Masayuki Kichikawa (Bank of America Merrill Lynch), Yuichi Kodama (Meiji Yasuda Life Insurance) and Jesper Koll (JP Morgan Securities) spoke today at the Foreign Correspondents Club of Japan on the topic of “Abenomics”—A Story of Success or Failure.
Unlike the “on-the-one-hand,” “on-the-other-hand” common parlance (some might say equivocation) of economists, the three speakers at the press conference were straight-forward: Koll and Kichikawa unabashedly bullish on Abenomics (Koll prefers the term “Nipponomics”), and Kodama, the lone pessimist among the group.

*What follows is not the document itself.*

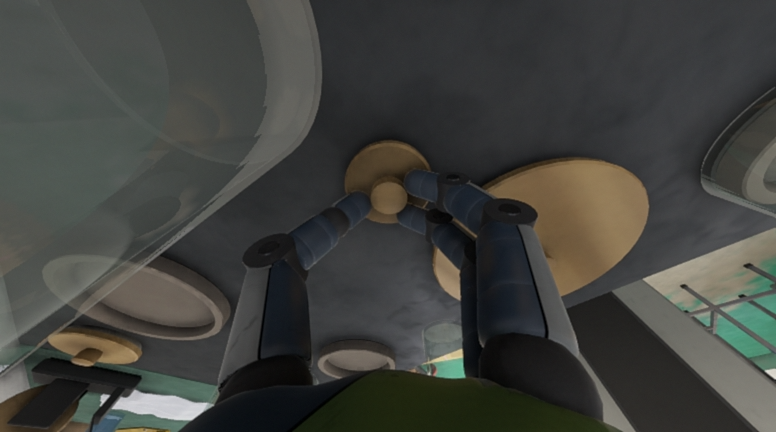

Three or four times Koll prefaced his positive comments with the phrase, “whether you like Abe or not,” which leads me to conjecture that he likes the economics of Abe, not his right-wing overtures. He makes his case that Abenomics will succeed—not because of Abe, but rather because of several other factors:
— the restructuring and realignment of the supply chain among Japanese corporates, or “Japan Inc.”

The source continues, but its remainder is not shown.